There are risk points in this transition. Renewable diesel supply depends on feedstock that may be limited, or become more expensive, especially waste oils or fats. Scaling up renewables risks feedstock scarcity or competition with other uses such as food or international markets. Biodiesel may face limits on blend levels or performance in cold weather. Regulatory and permitting burdens remain high. Also refinery closure or conversion faces large capital costs, labor impacts, and local community consequences.

The economic implications are clear. Refineries built for gasoline and fossil diesel have product slates optimized for those markets. As diesel is displaced, their ability to adjust output matters. Refiners may shift to processing more renewable diesel themselves, or importing it, or converting existing refining units. For Phillips 66, shutting LA means lost jobs, lost local refining throughput, and increased imports. For Valero Benicia, the stakes are higher for Northern California given its role in supply and because keeping it open is under active negotiation.

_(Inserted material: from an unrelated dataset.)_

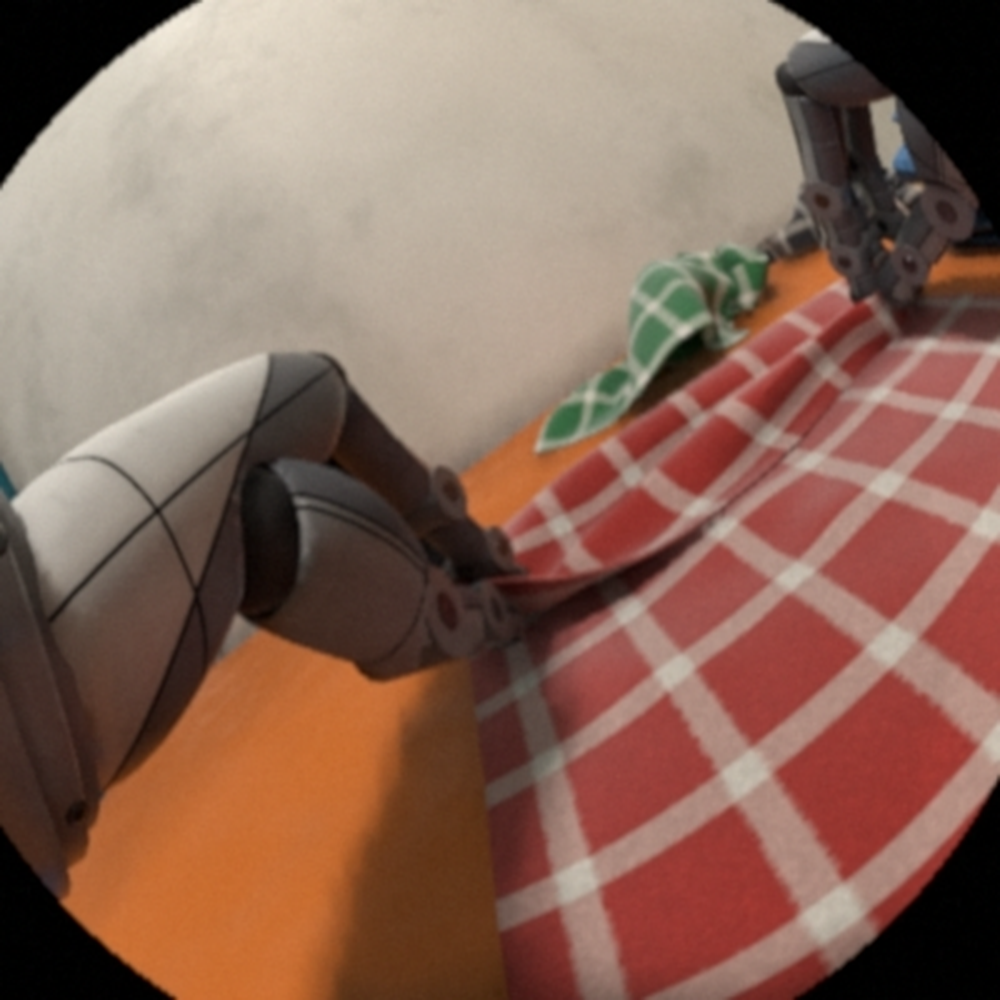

The remarkable rise of renewable diesel in California is best understood as a bridge rather than a permanent solution. The credits and incentives under the Low Carbon Fuel Standard created a strong market for drop-in replacements that could be used immediately in heavy duty engines, but that displacement is temporary. Over the next decade, battery-electric trucks will begin to scale in exactly the same way that passenger cars already have. The economics of charging infrastructure, battery pack size, and total cost of ownership are improving year by year, and when fleets begin adopting electric trucks in volume, the effect on diesel demand will be unmistakable. Diesel has lagged gasoline in its decline because there was a ready substitute in renewable diesel, but once electric freight and delivery vehicles hit the road at scale, fossil and renewable diesel alike will fall. The best estimate is that this will trail gasoline’s decline by about ten years, giving California a temporary period of high renewable diesel penetration before a longer term contraction in overall diesel consumption.

Another factor shaping refinery futures is that the same waste oils, fats, and plant-derived lipids that now flow into renewable diesel will be diverted to other sectors under policy pressure. Aviation is pushing hard on bio-sustainable aviation fuel because there are no near-term alternatives for long-haul flights. Maritime shipping is also beginning to blend bio-fuels to meet international decarbonization targets. As more of California’s low-carbon feedstock supply is redirected toward these uses refiners will be forced to reconfigure units once again. That shift would add another layer of adjustment for the state’s remaining refineries, which would have to balance smaller gasoline markets, declining fossil diesel, and growing external competition for renewable feedstocks.

Going forward, diesel displacement looks likely to increase under current policy pressure. Electric trucks will play a role. Renewable diesel capacity may increase. But fossil diesel is likely to shrink more rapidly than most forecasts assume. Getting the technical details right matters. I got the diesel wrong before. It matters for policy, for markets, for refining jobs, for fuel security.